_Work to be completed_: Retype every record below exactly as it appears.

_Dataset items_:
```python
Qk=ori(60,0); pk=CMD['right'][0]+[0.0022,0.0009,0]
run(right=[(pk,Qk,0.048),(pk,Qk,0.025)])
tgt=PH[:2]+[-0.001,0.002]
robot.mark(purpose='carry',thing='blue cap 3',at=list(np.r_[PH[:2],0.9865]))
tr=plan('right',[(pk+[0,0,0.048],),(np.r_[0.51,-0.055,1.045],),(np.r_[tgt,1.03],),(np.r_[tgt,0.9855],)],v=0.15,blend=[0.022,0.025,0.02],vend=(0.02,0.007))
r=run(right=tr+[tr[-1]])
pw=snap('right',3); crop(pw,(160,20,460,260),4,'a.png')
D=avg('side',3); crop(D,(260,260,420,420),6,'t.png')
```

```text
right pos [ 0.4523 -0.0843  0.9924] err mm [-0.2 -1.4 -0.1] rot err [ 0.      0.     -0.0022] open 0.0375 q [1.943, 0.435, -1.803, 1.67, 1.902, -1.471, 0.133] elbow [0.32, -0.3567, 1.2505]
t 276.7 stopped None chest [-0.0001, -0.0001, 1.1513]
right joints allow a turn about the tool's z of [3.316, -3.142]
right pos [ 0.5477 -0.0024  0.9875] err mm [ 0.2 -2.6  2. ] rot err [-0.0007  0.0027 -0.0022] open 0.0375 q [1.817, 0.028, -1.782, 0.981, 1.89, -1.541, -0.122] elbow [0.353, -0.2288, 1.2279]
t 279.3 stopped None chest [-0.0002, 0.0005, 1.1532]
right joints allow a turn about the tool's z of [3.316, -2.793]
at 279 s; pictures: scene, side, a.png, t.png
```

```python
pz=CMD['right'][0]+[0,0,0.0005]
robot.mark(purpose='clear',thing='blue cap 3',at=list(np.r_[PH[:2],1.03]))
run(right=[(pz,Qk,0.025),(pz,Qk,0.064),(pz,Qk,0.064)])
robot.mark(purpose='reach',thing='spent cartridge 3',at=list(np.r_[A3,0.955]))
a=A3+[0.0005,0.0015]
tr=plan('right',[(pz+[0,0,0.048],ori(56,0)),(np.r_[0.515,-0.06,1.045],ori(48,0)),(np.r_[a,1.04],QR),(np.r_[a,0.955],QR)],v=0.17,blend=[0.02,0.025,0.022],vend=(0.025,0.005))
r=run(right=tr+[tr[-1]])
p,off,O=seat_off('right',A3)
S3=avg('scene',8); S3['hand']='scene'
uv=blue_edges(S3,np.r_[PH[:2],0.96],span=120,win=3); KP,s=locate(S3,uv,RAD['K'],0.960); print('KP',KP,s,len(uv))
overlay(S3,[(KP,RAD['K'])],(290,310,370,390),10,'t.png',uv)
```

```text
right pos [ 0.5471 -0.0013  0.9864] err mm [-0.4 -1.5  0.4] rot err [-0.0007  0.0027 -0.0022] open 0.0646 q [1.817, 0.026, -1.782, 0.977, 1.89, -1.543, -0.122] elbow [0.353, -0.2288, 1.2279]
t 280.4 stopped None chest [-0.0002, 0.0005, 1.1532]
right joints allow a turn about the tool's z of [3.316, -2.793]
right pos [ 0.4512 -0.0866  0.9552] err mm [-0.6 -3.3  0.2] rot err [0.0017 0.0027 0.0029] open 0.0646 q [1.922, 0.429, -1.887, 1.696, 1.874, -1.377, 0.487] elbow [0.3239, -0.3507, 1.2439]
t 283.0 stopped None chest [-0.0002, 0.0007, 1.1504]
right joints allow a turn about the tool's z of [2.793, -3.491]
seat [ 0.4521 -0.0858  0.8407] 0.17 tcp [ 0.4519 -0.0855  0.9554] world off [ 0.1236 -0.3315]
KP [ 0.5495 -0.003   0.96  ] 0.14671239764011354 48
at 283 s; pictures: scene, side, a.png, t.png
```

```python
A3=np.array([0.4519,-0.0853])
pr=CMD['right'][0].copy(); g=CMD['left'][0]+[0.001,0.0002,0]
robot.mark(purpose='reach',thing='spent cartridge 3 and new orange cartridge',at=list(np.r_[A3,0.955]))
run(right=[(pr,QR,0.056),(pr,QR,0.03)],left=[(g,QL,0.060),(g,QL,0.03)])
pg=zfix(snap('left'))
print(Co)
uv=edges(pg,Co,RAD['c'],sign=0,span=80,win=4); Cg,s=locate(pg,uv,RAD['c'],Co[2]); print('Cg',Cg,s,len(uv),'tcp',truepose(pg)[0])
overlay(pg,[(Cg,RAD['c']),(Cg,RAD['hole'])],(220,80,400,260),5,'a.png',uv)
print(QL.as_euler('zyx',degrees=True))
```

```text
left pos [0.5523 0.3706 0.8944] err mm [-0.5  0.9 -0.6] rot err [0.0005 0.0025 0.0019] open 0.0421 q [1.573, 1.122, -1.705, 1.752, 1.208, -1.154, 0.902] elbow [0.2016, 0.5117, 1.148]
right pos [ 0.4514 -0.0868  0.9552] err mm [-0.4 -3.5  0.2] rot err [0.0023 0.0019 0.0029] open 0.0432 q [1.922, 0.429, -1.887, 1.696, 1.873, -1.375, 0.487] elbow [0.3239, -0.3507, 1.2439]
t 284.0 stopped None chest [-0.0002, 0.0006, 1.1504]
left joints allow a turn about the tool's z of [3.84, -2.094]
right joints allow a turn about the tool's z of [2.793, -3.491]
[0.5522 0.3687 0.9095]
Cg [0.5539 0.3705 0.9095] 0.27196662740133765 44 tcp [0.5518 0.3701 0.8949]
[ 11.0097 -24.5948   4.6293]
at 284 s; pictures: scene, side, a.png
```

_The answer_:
```python
Qk=ori(60,0); pk=CMD['right'][0]+[0.0022,0.0009,0]
run(right=[(pk,Qk,0.048),(pk,Qk,0.025)])
tgt=PH[:2]+[-0.001,0.002]
robot.mark(purpose='carry',thing='blue cap 3',at=list(np.r_[PH[:2],0.9865]))
tr=plan('right',[(pk+[0,0,0.048],),(np.r_[0.51,-0.055,1.045],),(np.r_[tgt,1.03],),(np.r_[tgt,0.9855],)],v=0.15,blend=[0.022,0.025,0.02],vend=(0.02,0.007))
r=run(right=tr+[tr[-1]])
pw=snap('right',3); crop(pw,(160,20,460,260),4,'a.png')
D=avg('side',3); crop(D,(260,260,420,420),6,'t.png')
```

```text
right pos [ 0.4523 -0.0843  0.9924] err mm [-0.2 -1.4 -0.1] rot err [ 0.      0.     -0.0022] open 0.0375 q [1.943, 0.435, -1.803, 1.67, 1.902, -1.471, 0.133] elbow [0.32, -0.3567, 1.2505]
t 276.7 stopped None chest [-0.0001, -0.0001, 1.1513]
right joints allow a turn about the tool's z of [3.316, -3.142]
right pos [ 0.5477 -0.0024  0.9875] err mm [ 0.2 -2.6  2. ] rot err [-0.0007  0.0027 -0.0022] open 0.0375 q [1.817, 0.028, -1.782, 0.981, 1.89, -1.541, -0.122] elbow [0.353, -0.2288, 1.2279]
t 279.3 stopped None chest [-0.0002, 0.0005, 1.1532]
right joints allow a turn about the tool's z of [3.316, -2.793]
at 279 s; pictures: scene, side, a.png, t.png
```

```python
pz=CMD['right'][0]+[0,0,0.0005]
robot.mark(purpose='clear',thing='blue cap 3',at=list(np.r_[PH[:2],1.03]))
run(right=[(pz,Qk,0.025),(pz,Qk,0.064),(pz,Qk,0.064)])
robot.mark(purpose='reach',thing='spent cartridge 3',at=list(np.r_[A3,0.955]))
a=A3+[0.0005,0.0015]
tr=plan('right',[(pz+[0,0,0.048],ori(56,0)),(np.r_[0.515,-0.06,1.045],ori(48,0)),(np.r_[a,1.04],QR),(np.r_[a,0.955],QR)],v=0.17,blend=[0.02,0.025,0.022],vend=(0.025,0.005))
r=run(right=tr+[tr[-1]])
p,off,O=seat_off('right',A3)
S3=avg('scene',8); S3['hand']='scene'
uv=blue_edges(S3,np.r_[PH[:2],0.96],span=120,win=3); KP,s=locate(S3,uv,RAD['K'],0.960); print('KP',KP,s,len(uv))
overlay(S3,[(KP,RAD['K'])],(290,310,370,390),10,'t.png',uv)
```

```text
right pos [ 0.5471 -0.0013  0.9864] err mm [-0.4 -1.5  0.4] rot err [-0.0007  0.0027 -0.0022] open 0.0646 q [1.817, 0.026, -1.782, 0.977, 1.89, -1.543, -0.122] elbow [0.353, -0.2288, 1.2279]
t 280.4 stopped None chest [-0.0002, 0.0005, 1.1532]
right joints allow a turn about the tool's z of [3.316, -2.793]
right pos [ 0.4512 -0.0866  0.9552] err mm [-0.6 -3.3  0.2] rot err [0.0017 0.0027 0.0029] open 0.0646 q [1.922, 0.429, -1.887, 1.696, 1.874, -1.377, 0.487] elbow [0.3239, -0.3507, 1.2439]
t 283.0 stopped None chest [-0.0002, 0.0007, 1.1504]
right joints allow a turn about the tool's z of [2.793, -3.491]
seat [ 0.4521 -0.0858  0.8407] 0.17 tcp [ 0.4519 -0.0855  0.9554] world off [ 0.1236 -0.3315]
KP [ 0.5495 -0.003   0.96  ] 0.14671239764011354 48
at 283 s; pictures: scene, side, a.png, t.png
```

```python
A3=np.array([0.4519,-0.0853])
pr=CMD['right'][0].copy(); g=CMD['left'][0]+[0.001,0.0002,0]
robot.mark(purpose='reach',thing='spent cartridge 3 and new orange cartridge',at=list(np.r_[A3,0.955]))
run(right=[(pr,QR,0.056),(pr,QR,0.03)],left=[(g,QL,0.060),(g,QL,0.03)])
pg=zfix(snap('left'))
print(Co)
uv=edges(pg,Co,RAD['c'],sign=0,span=80,win=4); Cg,s=locate(pg,uv,RAD['c'],Co[2]); print('Cg',Cg,s,len(uv),'tcp',truepose(pg)[0])
overlay(pg,[(Cg,RAD['c']),(Cg,RAD['hole'])],(220,80,400,260),5,'a.png',uv)
print(QL.as_euler('zyx',degrees=True))
```

```text
left pos [0.5523 0.3706 0.8944] err mm [-0.5  0.9 -0.6] rot err [0.0005 0.0025 0.0019] open 0.0421 q [1.573, 1.122, -1.705, 1.752, 1.208, -1.154, 0.902] elbow [0.2016, 0.5117, 1.148]
right pos [ 0.4514 -0.0868  0.9552] err mm [-0.4 -3.5  0.2] rot err [0.0023 0.0019 0.0029] open 0.0432 q [1.922, 0.429, -1.887, 1.696, 1.873, -1.375, 0.487] elbow [0.3239, -0.3507, 1.2439]
t 284.0 stopped None chest [-0.0002, 0.0006, 1.1504]
left joints allow a turn about the tool's z of [3.84, -2.094]
right joints allow a turn about the tool's z of [2.793, -3.491]
[0.5522 0.3687 0.9095]
Cg [0.5539 0.3705 0.9095] 0.27196662740133765 44 tcp [0.5518 0.3701 0.8949]
[ 11.0097 -24.5948   4.6293]
at 284 s; pictures: scene, side, a.png
```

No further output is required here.